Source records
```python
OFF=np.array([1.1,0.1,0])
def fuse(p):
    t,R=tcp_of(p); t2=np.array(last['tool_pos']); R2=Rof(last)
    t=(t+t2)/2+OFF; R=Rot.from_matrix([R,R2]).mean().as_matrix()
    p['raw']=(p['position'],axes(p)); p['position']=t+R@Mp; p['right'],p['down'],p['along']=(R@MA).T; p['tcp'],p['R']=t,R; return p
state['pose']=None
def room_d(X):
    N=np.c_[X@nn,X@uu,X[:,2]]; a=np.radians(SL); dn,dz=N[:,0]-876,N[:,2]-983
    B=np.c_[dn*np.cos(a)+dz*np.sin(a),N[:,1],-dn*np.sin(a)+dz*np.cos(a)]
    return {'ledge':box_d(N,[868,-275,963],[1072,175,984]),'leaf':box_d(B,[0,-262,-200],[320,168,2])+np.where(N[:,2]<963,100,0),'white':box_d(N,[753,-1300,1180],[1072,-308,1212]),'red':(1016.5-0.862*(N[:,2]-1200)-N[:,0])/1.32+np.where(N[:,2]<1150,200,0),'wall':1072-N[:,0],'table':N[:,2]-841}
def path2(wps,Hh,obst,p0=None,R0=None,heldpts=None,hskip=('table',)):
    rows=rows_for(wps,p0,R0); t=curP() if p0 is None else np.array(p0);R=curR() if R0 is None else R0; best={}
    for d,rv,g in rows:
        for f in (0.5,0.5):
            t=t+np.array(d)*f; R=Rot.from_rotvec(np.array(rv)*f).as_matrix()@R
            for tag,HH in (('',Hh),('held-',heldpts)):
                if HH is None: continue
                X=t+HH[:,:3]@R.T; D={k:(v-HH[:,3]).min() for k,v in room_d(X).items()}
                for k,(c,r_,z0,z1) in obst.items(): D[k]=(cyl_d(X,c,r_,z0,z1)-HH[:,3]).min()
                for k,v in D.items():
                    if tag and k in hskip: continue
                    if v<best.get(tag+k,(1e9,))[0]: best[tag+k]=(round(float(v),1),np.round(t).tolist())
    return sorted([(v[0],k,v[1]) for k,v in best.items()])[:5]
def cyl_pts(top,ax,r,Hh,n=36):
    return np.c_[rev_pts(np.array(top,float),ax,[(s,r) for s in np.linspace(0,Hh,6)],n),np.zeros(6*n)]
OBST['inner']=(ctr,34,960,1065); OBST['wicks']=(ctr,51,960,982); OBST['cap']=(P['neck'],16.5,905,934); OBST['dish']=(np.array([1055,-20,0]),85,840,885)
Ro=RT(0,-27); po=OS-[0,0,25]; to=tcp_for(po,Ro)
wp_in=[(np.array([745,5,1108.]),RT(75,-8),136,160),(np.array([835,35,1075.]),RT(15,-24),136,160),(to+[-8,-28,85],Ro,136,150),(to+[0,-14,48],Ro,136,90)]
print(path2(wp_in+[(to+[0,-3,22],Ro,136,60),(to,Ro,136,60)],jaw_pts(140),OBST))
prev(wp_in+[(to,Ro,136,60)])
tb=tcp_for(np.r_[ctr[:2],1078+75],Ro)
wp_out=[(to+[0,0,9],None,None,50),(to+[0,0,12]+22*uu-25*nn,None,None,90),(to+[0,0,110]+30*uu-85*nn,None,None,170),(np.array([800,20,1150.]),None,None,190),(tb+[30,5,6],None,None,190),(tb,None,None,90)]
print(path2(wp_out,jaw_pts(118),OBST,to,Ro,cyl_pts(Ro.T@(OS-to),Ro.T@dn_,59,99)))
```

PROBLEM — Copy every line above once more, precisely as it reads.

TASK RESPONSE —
```python
OFF=np.array([1.1,0.1,0])
def fuse(p):
    t,R=tcp_of(p); t2=np.array(last['tool_pos']); R2=Rof(last)
    t=(t+t2)/2+OFF; R=Rot.from_matrix([R,R2]).mean().as_matrix()
    p['raw']=(p['position'],axes(p)); p['position']=t+R@Mp; p['right'],p['down'],p['along']=(R@MA).T; p['tcp'],p['R']=t,R; return p
state['pose']=None
def room_d(X):
    N=np.c_[X@nn,X@uu,X[:,2]]; a=np.radians(SL); dn,dz=N[:,0]-876,N[:,2]-983
    B=np.c_[dn*np.cos(a)+dz*np.sin(a),N[:,1],-dn*np.sin(a)+dz*np.cos(a)]
    return {'ledge':box_d(N,[868,-275,963],[1072,175,984]),'leaf':box_d(B,[0,-262,-200],[320,168,2])+np.where(N[:,2]<963,100,0),'white':box_d(N,[753,-1300,1180],[1072,-308,1212]),'red':(1016.5-0.862*(N[:,2]-1200)-N[:,0])/1.32+np.where(N[:,2]<1150,200,0),'wall':1072-N[:,0],'table':N[:,2]-841}
def path2(wps,Hh,obst,p0=None,R0=None,heldpts=None,hskip=('table',)):
    rows=rows_for(wps,p0,R0); t=curP() if p0 is None else np.array(p0);R=curR() if R0 is None else R0; best={}
    for d,rv,g in rows:
        for f in (0.5,0.5):
            t=t+np.array(d)*f; R=Rot.from_rotvec(np.array(rv)*f).as_matrix()@R
            for tag,HH in (('',Hh),('held-',heldpts)):
                if HH is None: continue
                X=t+HH[:,:3]@R.T; D={k:(v-HH[:,3]).min() for k,v in room_d(X).items()}
                for k,(c,r_,z0,z1) in obst.items(): D[k]=(cyl_d(X,c,r_,z0,z1)-HH[:,3]).min()
                for k,v in D.items():
                    if tag and k in hskip: continue
                    if v<best.get(tag+k,(1e9,))[0]: best[tag+k]=(round(float(v),1),np.round(t).tolist())
    return sorted([(v[0],k,v[1]) for k,v in best.items()])[:5]
def cyl_pts(top,ax,r,Hh,n=36):
    return np.c_[rev_pts(np.array(top,float),ax,[(s,r) for s in np.linspace(0,Hh,6)],n),np.zeros(6*n)]
OBST['inner']=(ctr,34,960,1065); OBST['wicks']=(ctr,51,960,982); OBST['cap']=(P['neck'],16.5,905,934); OBST['dish']=(np.array([1055,-20,0]),85,840,885)
Ro=RT(0,-27); po=OS-[0,0,25]; to=tcp_for(po,Ro)
wp_in=[(np.array([745,5,1108.]),RT(75,-8),136,160),(np.array([835,35,1075.]),RT(15,-24),136,160),(to+[-8,-28,85],Ro,136,150),(to+[0,-14,48],Ro,136,90)]
print(path2(wp_in+[(to+[0,-3,22],Ro,136,60),(to,Ro,136,60)],jaw_pts(140),OBST))
prev(wp_in+[(to,Ro,136,60)])
tb=tcp_for(np.r_[ctr[:2],1078+75],Ro)
wp_out=[(to+[0,0,9],None,None,50),(to+[0,0,12]+22*uu-25*nn,None,None,90),(to+[0,0,110]+30*uu-85*nn,None,None,170),(np.array([800,20,1150.]),None,None,190),(tb+[30,5,6],None,None,190),(tb,None,None,90)]
print(path2(wp_out,jaw_pts(118),OBST,to,Ro,cyl_pts(Ro.T@(OS-to),Ro.T@dn_,59,99)))
```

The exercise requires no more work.